Who was the thane lives yet;
But under heavy judgment bears that life
Which he deserves to lose. Whether he was combined
With those of Norway, or did line the rebel
With hidden help and vantage, or that with both
He labour'd in his country's wreck, I know not;
But treasons capital, confess'd and proved,
Have overthrown him.
Cawdor's execution occurs offstage, but King Duncan, wants the details. His son, Malcolm, provides them.
I have spoke
With one that saw him die: who did report
That very frankly he confess'd his treasons,
Implored your highness' pardon and set forth
A deep repentance: nothing in his life
Became him like the leaving it; he died
As one that had been studied in his death
To throw away the dearest thing he owed,
As 'twere a careless trifle.
Duncan promptly bestow's Cawdor's title (and lands) on Macbeth, fulfilling the first of the witches' prophecies and setting in motion the relentless ambition and desperation that lead, inevitably, to the murder of Duncan himself and the rise and fall of Macbeth.
Roderick Davie, DRC photograph |
On Tuesday, Ohio plans the murder of Roderick Davie. His will be the 40th murder under Ohio's scheme. The 7th in 2010. Only Texas, where they've killed 15 this year so far, has killed as many.
Davie is no Richard II. There's nothing particularly noble in his suffering. He has not been brought down from great height. His imprisonment has not changed the world or our society in any noticeable way, nor will his death.
He's not Cawdor, either. (Nor is he Duncan or Macbeth, for that matter.) His crime was not treason. We do not yet know whether he will go to his murder with the nobility that Cawdor apparently went to his, but it seems unlikely he'll be the subject of such a eulogy.

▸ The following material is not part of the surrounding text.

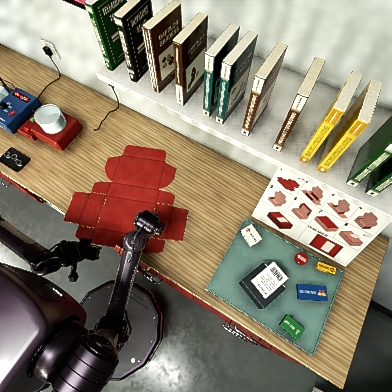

Davie killed two people. He tried pretty hard to kill a third, but that man survived. None of the three had, so far as we know, wronged him. The county prosecutor told the Parole Board that Davie is an "unabashed psychopath" (whatever exactly that means). He has been far from a model prisoner (though others have done far worse things than he while behind bars). He did not ask the Parole Board to recommend clemency, and they did not. (The Board's report is here.)
And yet, the question really does beg to be asked:
To what end?
Macbeth, having seen the ghost of Banquo, has learned something of cosmic consequence.
Blood will have blood.
Horror visits upon horror. Pain begets pain. That's the message of revenge, and it really never ends.
Hamlet's father, King Hamlet, was murdered by his brother Claudius. The ghost of the old King urges hamlet to avenge the murder. He dithers, but in time it's done. The result: Virtually the entire cast of the play is dead.
Sister Helen Prejean says that we are all better than the worst thing we've ever done. The worst thing Davie ever did, I imagine, was kill those people. And for us?
Will we be better Tuesday afternoon than we were Tuesday morning? Knowing that we have one more murder on our hands.
Davie was 19 at the time of the murders. He is 38 now. He will almost surely not make it to 39.
What would you have the State do in this case?
ReplyDeleteKeep him in prison. If he is, someday, no longer a threat, let him out. Some variation on that theme is the answer for all those guys.